Discontinuous integro-differential equations and sliding mode control
Andrey Polyakov
TL;DR
The paper addresses robust control for systems described by discontinuous integro-differential equations (IDEs), where standard Filippov regularization is not directly applicable to infinite-dimensional dynamics. It extends the Filippov framework to a class of IDEs with distributed delays and develops an affine-in-control equivalent-control method (Utkin-like) for IDEs, enabling finite-time sliding-mode control (SMC) design. The authors establish well-posedness, continuous dependence, and uniqueness results for Filippov IDEs, and demonstrate SMC design for systems with distributed input delay as well as IDEs representing PDEs in Banach spaces, notably applying to a heat equation example.
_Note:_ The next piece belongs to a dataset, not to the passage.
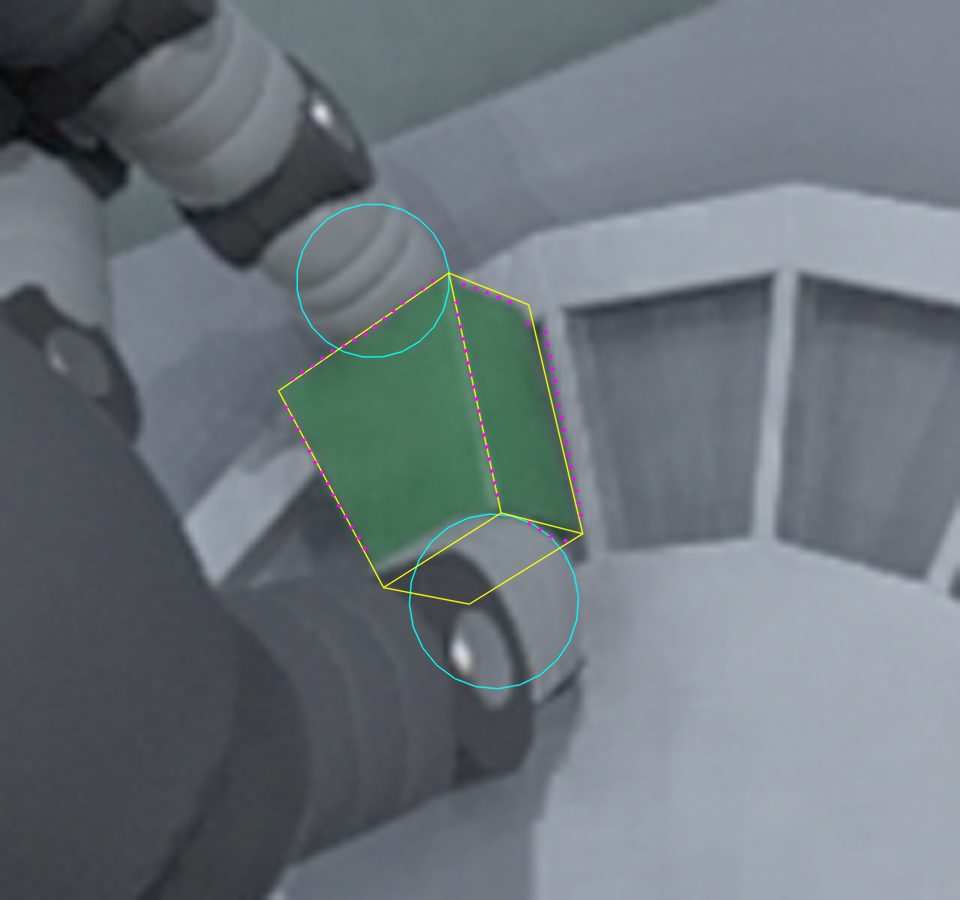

This IDE-based approach provides a practical regularization and design toolkit for SMC in infinite-dimensional settings, bridging IDE modeling with robust sliding-mode strategies and enabling finite-time stabilization in PDE-controlled systems.
Abstract
The paper deals with analysis and design sliding mode control systems modeled by integro-differential equations. Filippov method and equivalent control approach are extended to a class of nonlinear discontinuous integro-differential equations. Sliding mode control algorithm is designed for a control system with distributed input delay. The obtained results are illustrated by numerical example.